Una volta eseguito l’esame, il referto dell’indagine ecografica, affinché possa offrire informazioni utili alla soluzione di un problema diagnostico, dovrebbe sempre essere interpretato alla luce della clinica, ovvero delle condizioni generali del paziente, dell’anamnesi (la sua storia) e dei risultati di indagini complementari (per esempio, gli esami di laboratorio).
Come accennato in precedenza, tra gli organi oggetto d’indagine nell’ambito dell’ecografia dell’addome non è stato menzionato l’intestino. Quando un paziente pensa all’addome, alla “pancia”, la prima cosa che viene in mente è l’intestino, ovvero quel lungo tubo di circa sette metri che presiede ai processi digestivi e all’assorbimento dei nutrienti.

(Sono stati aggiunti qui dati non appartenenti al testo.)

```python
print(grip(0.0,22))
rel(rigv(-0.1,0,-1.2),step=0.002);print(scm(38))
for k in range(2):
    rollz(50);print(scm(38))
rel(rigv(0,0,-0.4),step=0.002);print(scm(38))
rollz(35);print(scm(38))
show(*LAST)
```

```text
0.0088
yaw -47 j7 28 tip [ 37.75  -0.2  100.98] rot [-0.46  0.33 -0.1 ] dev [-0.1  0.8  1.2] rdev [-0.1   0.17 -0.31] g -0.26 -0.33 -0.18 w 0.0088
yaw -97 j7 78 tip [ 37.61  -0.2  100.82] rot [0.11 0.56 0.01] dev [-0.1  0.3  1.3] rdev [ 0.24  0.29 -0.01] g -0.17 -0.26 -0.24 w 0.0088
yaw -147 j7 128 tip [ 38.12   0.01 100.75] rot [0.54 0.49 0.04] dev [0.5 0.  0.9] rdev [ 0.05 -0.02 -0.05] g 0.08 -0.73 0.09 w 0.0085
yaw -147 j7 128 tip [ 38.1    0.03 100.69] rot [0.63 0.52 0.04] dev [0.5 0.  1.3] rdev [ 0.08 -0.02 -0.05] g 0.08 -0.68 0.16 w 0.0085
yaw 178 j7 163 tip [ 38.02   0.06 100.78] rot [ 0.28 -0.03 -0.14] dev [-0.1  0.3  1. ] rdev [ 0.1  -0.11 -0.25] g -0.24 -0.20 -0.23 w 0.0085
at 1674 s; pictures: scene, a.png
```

In realtà, trattandosi di un organo cavo, le metodiche di scelta per studiarlo sono quelle di tipo endoscopico, ovvero che entrano all’interno dell’organo con una sonda e osservano la mucosa dal suo interno (rispettivamente, colonscopia per la parte “bassa” e gastroscopia per quella “alta”).
In tempi più recenti, si è capito che in alcuni casi le patologie che interessano l’intestino determinano delle alterazioni della parete del viscere, causandone, per esempio, un ispessimento locale della stessa. Queste alterazioni focali del viscere sono in alcuni casi apprezzabili all’indagine ecografica, che può dunque rappresentare una buona metodica di primo livello per lo studio di alcune patologie intestinali (e in particolare dunque quelle che determinano alterazioni della parete).
Lo studio ecografico dell’intestino rientra generalmente sotto la dicitura di Ecografia delle anse intestinali, che esula dall’ecografia addome completo, e rappresenta un esame estremamente “fine” dal punto di vista della sua esecuzione e interpretazione, per questo motivo la richiesta di questa indagine dovrebbe sempre essere adeguatamente circostanziata in ambito gastroenterologico.